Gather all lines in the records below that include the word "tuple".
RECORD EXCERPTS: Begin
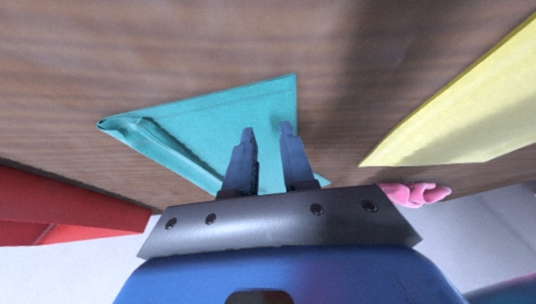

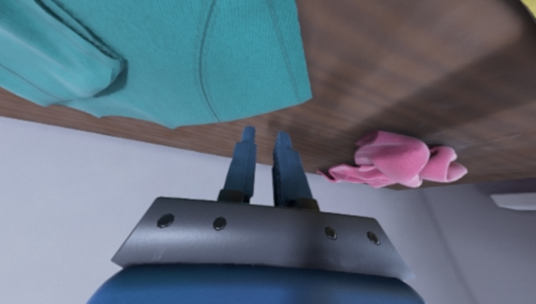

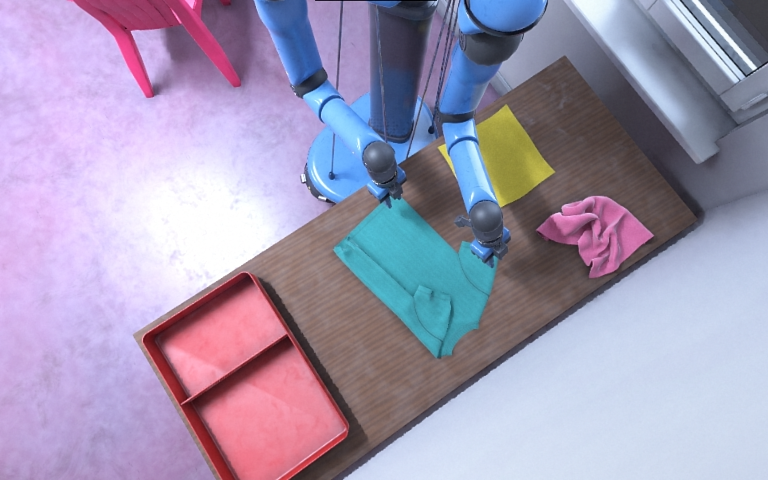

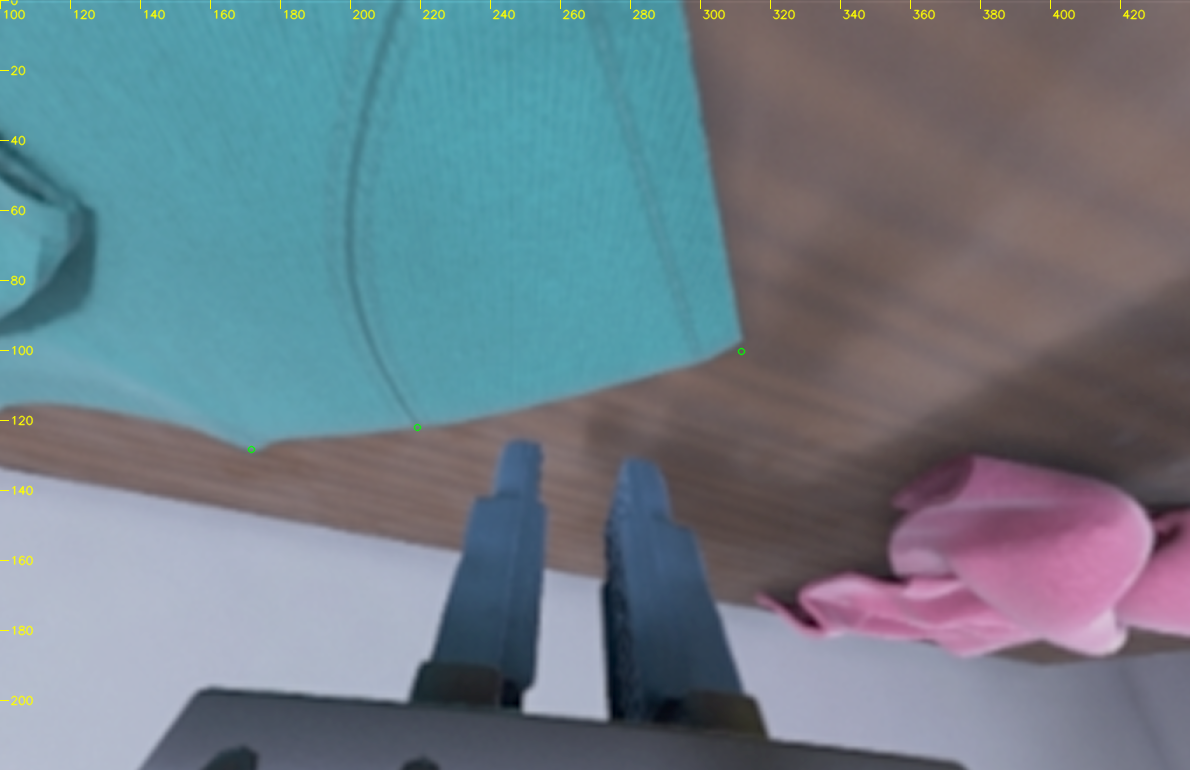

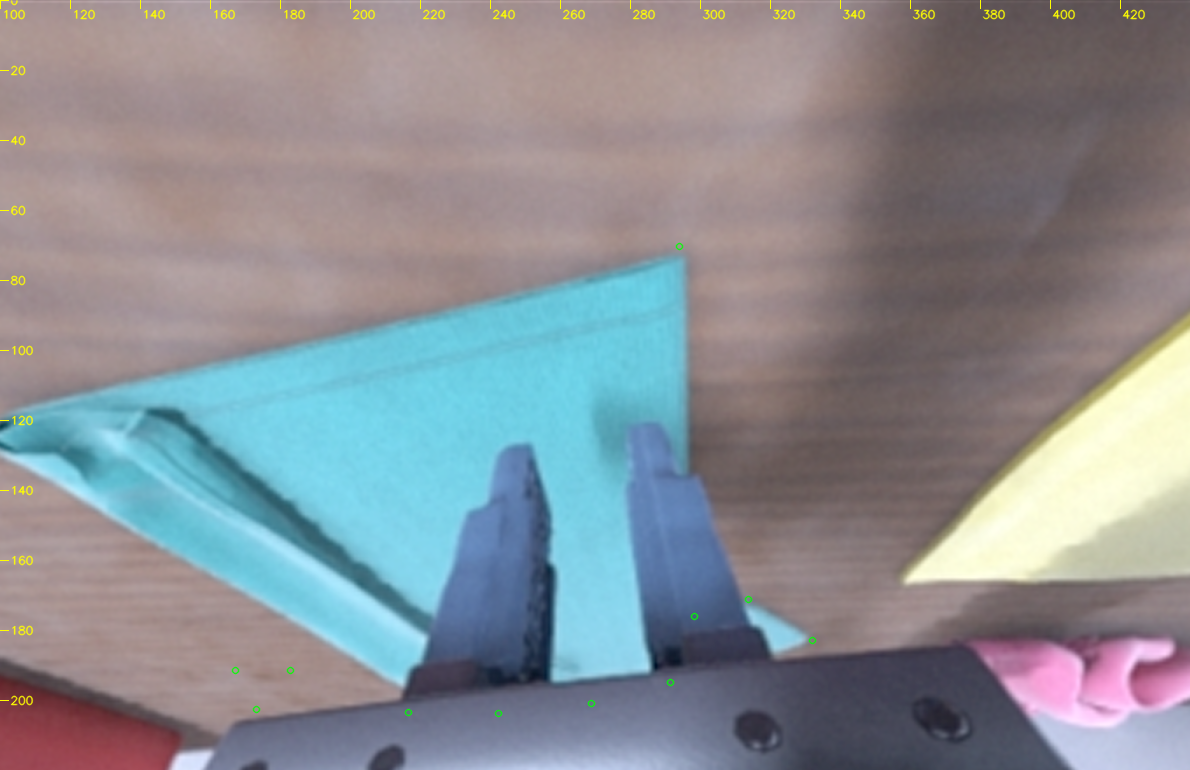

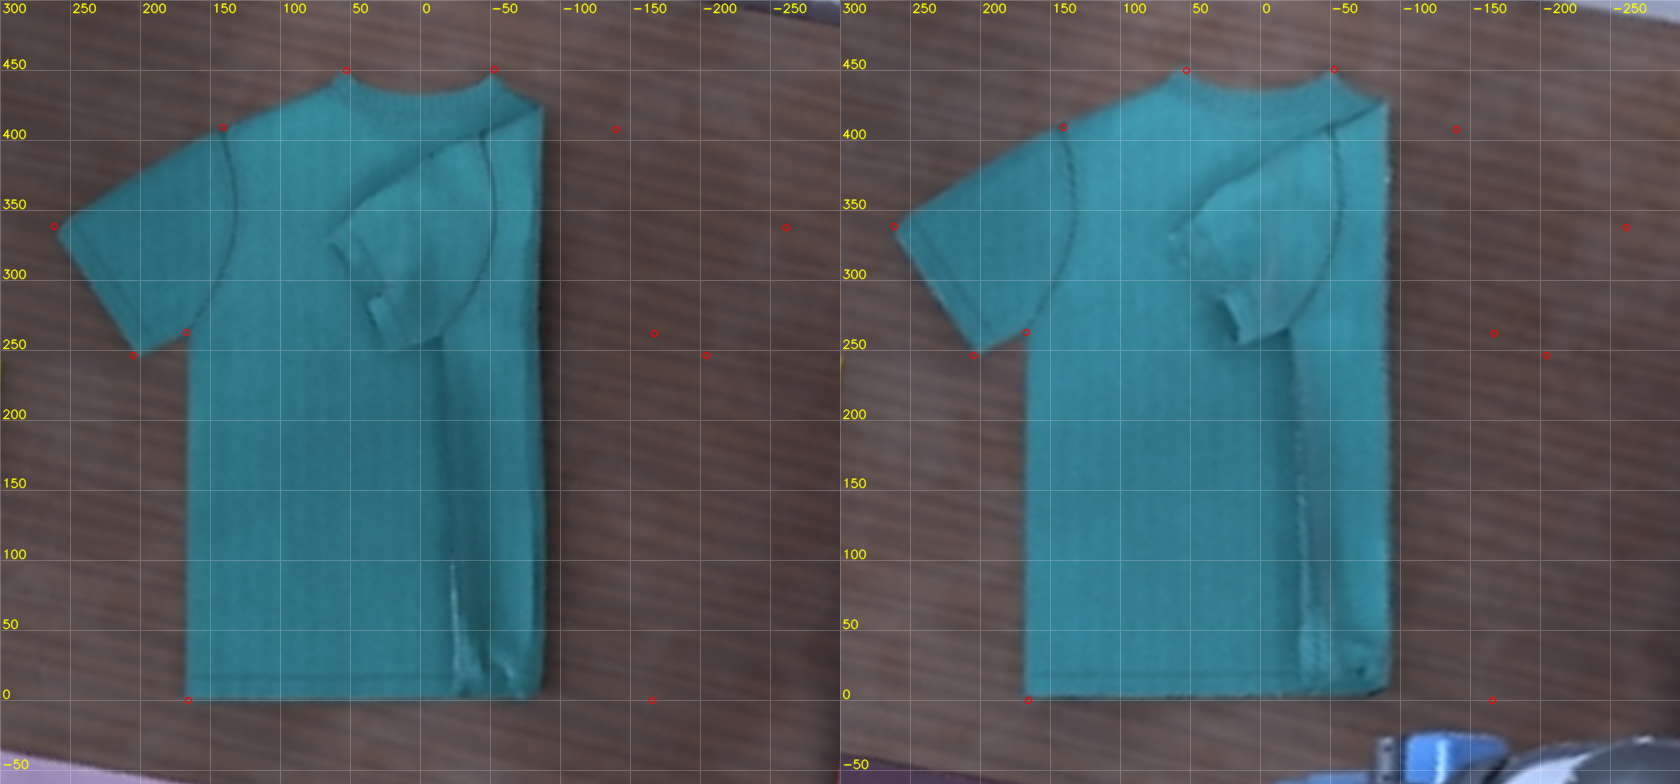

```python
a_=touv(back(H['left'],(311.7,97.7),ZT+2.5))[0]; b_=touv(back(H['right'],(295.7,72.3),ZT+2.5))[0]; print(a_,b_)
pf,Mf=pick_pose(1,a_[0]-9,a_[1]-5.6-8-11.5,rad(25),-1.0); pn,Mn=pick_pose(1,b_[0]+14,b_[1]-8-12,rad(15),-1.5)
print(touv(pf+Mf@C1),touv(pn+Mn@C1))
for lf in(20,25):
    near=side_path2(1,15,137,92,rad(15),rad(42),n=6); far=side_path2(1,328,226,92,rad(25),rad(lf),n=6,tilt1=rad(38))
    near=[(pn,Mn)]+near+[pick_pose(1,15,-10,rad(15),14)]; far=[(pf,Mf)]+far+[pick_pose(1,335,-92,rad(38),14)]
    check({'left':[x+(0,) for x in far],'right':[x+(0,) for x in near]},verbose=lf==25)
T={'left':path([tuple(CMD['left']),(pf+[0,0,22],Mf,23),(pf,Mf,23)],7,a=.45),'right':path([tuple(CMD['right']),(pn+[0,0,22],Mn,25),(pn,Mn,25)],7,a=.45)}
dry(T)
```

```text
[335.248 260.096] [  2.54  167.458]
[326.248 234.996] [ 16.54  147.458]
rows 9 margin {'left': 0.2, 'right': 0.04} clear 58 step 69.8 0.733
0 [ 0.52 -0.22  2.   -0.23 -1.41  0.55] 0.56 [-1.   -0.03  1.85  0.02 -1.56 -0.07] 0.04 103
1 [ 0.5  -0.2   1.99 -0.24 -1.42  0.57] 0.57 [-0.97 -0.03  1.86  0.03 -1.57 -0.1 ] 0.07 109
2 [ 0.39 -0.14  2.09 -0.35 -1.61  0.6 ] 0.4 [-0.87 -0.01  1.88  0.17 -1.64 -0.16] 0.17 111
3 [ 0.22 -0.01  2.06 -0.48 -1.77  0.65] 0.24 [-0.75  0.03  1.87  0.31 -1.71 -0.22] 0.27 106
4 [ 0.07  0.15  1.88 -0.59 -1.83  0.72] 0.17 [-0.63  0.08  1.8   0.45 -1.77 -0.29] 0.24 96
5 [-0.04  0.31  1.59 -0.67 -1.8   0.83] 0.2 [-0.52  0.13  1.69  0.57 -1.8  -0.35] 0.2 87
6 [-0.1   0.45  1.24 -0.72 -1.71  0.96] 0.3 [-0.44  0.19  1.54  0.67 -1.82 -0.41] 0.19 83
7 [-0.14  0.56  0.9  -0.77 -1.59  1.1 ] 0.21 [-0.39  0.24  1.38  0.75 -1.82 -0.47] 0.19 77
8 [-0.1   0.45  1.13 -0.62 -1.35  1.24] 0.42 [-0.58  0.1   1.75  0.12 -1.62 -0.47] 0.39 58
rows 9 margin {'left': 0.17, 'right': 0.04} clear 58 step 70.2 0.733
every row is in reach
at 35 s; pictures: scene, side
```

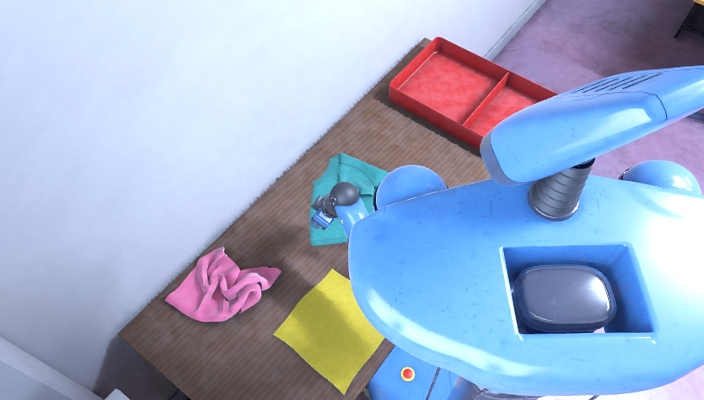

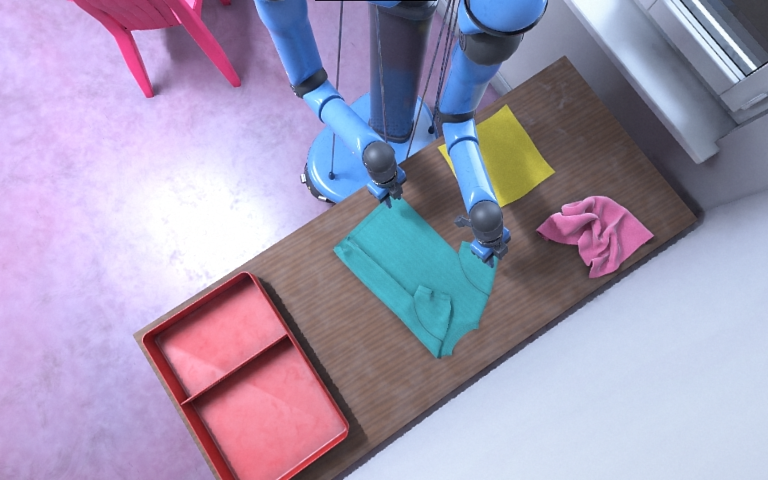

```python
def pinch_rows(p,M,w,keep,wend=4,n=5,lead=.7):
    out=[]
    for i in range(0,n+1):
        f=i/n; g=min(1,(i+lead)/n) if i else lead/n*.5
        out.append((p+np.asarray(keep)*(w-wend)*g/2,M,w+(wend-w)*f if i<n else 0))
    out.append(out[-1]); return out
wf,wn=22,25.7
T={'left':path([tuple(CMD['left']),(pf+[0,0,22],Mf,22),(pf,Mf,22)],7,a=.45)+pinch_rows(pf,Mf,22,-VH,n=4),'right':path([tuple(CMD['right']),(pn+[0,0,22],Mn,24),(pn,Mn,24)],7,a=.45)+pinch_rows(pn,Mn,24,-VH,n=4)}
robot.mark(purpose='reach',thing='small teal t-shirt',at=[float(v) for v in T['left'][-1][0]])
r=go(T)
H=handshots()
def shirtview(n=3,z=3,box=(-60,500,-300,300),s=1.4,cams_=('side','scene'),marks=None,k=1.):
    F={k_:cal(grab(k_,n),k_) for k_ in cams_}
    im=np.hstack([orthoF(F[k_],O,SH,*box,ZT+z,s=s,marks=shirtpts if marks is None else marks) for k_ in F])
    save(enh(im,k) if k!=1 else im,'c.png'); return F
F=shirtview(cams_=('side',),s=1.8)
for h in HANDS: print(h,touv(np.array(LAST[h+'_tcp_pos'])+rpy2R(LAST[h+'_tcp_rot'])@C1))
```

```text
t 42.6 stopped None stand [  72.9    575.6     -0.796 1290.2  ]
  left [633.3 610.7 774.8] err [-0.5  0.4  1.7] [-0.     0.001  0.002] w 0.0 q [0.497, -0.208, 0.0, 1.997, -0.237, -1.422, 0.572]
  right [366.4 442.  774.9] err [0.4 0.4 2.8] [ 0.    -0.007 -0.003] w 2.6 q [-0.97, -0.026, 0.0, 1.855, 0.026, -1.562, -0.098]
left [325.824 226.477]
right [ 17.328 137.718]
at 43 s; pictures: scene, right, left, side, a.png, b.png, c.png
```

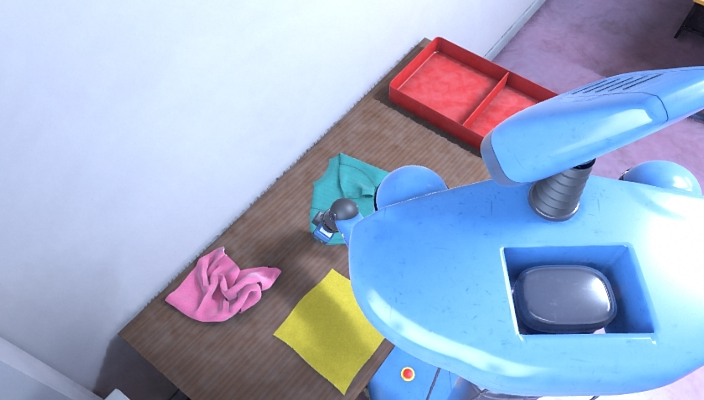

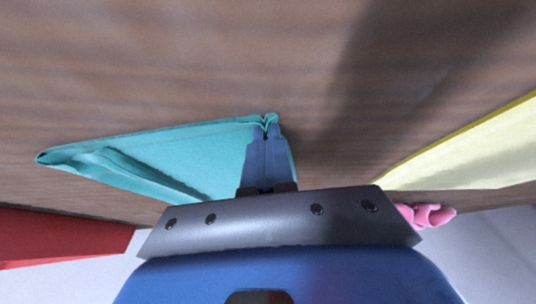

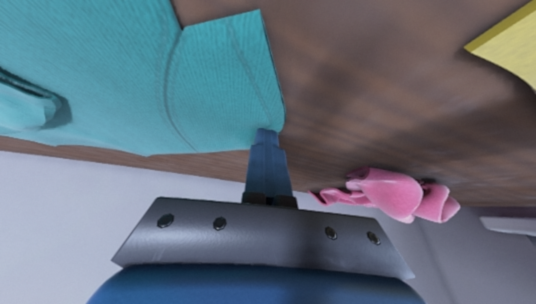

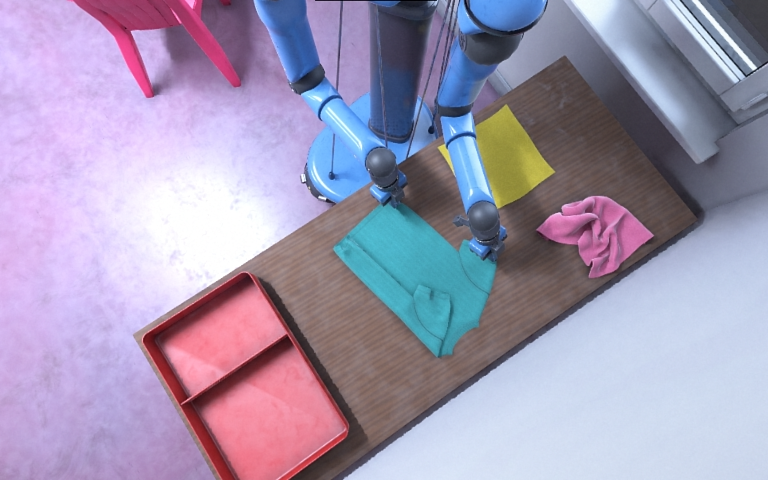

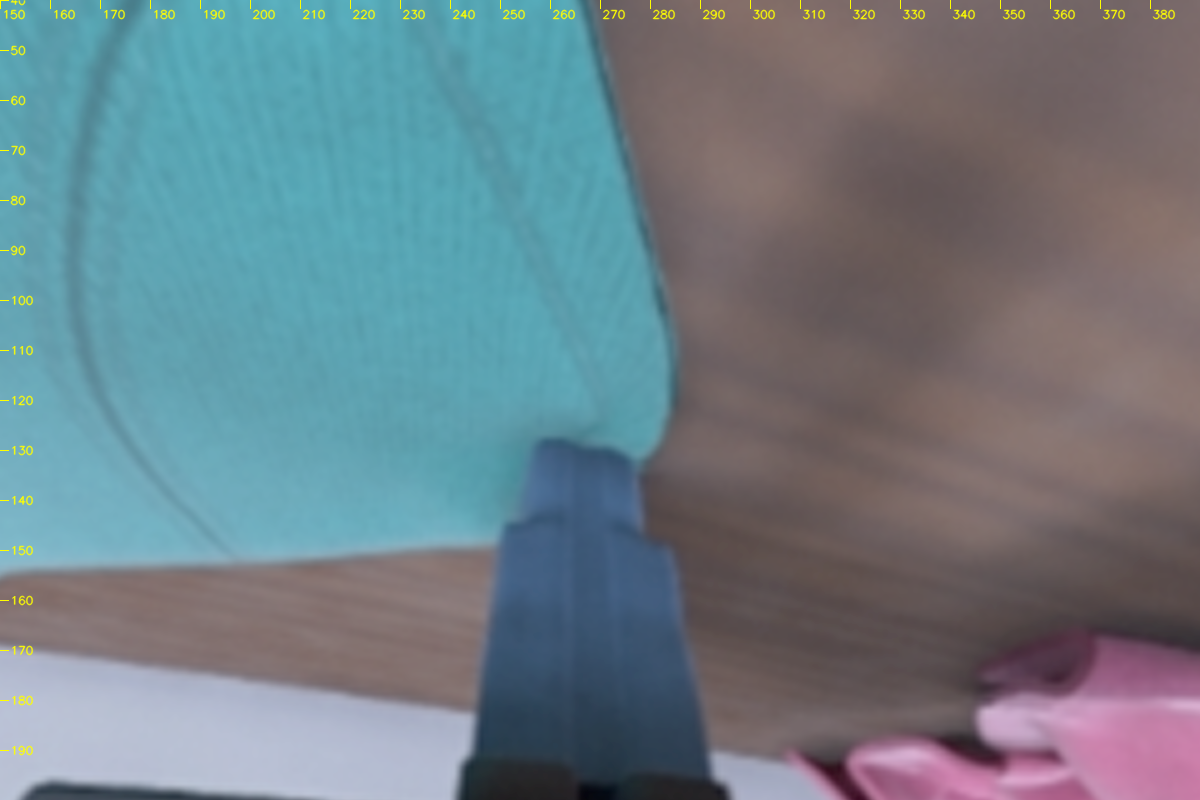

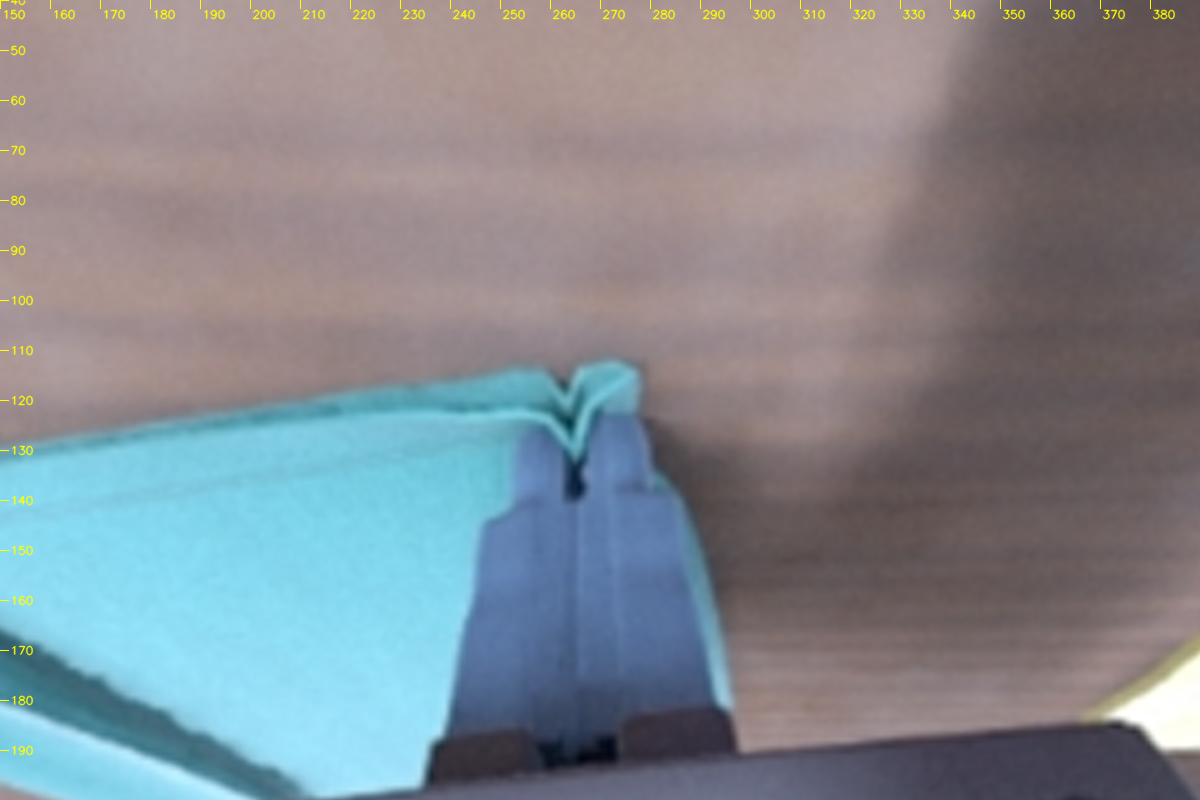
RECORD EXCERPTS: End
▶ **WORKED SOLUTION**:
T={'left':path([tuple(CMD['left']),(pf+[0,0,22],Mf,23),(pf,Mf,23)],7,a=.45),'right':path([tuple(CMD['right']),(pn+[0,0,22],Mn,25),(pn,Mn,25)],7,a=.45)}
T={'left':path([tuple(CMD['left']),(pf+[0,0,22],Mf,22),(pf,Mf,22)],7,a=.45)+pinch_rows(pf,Mf,22,-VH,n=4),'right':path([tuple(CMD['right']),(pn+[0,0,22],Mn,24),(pn,Mn,24)],7,a=.45)+pinch_rows(pn,Mn,24,-VH,n=4)}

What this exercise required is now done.